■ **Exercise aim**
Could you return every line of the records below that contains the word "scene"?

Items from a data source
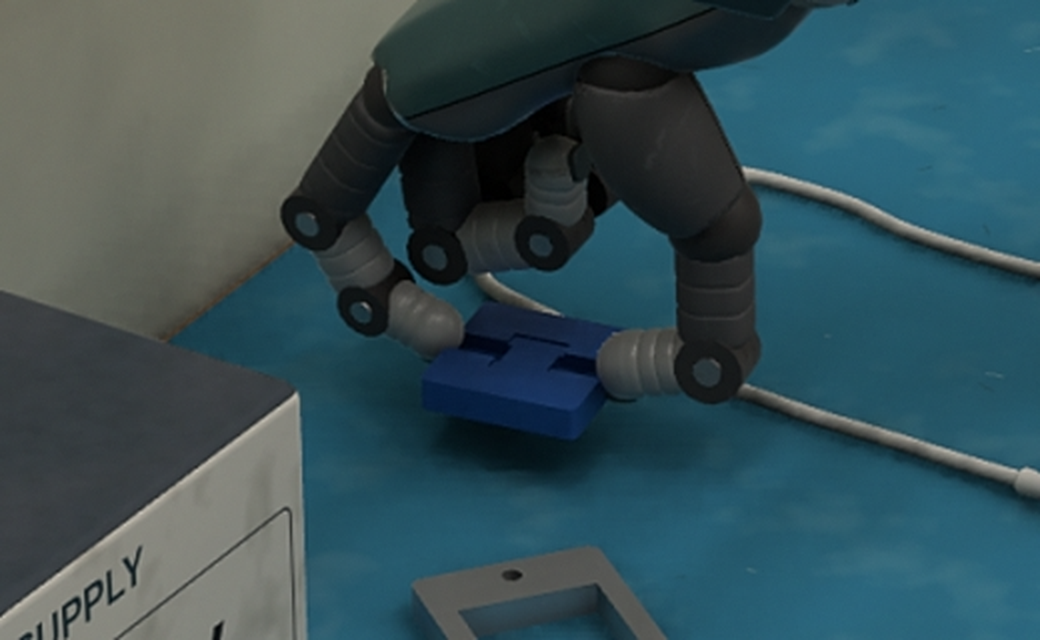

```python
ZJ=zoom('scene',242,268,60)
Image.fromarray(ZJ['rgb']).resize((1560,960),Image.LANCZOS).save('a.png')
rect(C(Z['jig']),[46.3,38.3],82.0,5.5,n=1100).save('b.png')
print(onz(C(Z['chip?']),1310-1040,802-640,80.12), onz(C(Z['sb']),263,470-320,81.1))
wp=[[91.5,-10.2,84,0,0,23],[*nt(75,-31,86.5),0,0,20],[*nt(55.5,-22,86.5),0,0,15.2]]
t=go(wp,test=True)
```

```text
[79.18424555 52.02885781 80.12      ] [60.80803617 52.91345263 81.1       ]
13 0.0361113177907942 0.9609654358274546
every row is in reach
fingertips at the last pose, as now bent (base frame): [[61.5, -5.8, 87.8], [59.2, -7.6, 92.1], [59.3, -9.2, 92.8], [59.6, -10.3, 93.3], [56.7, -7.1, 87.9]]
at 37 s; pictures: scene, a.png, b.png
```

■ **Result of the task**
ZJ=zoom('scene',242,268,60)
at 37 s; pictures: scene, a.png, b.png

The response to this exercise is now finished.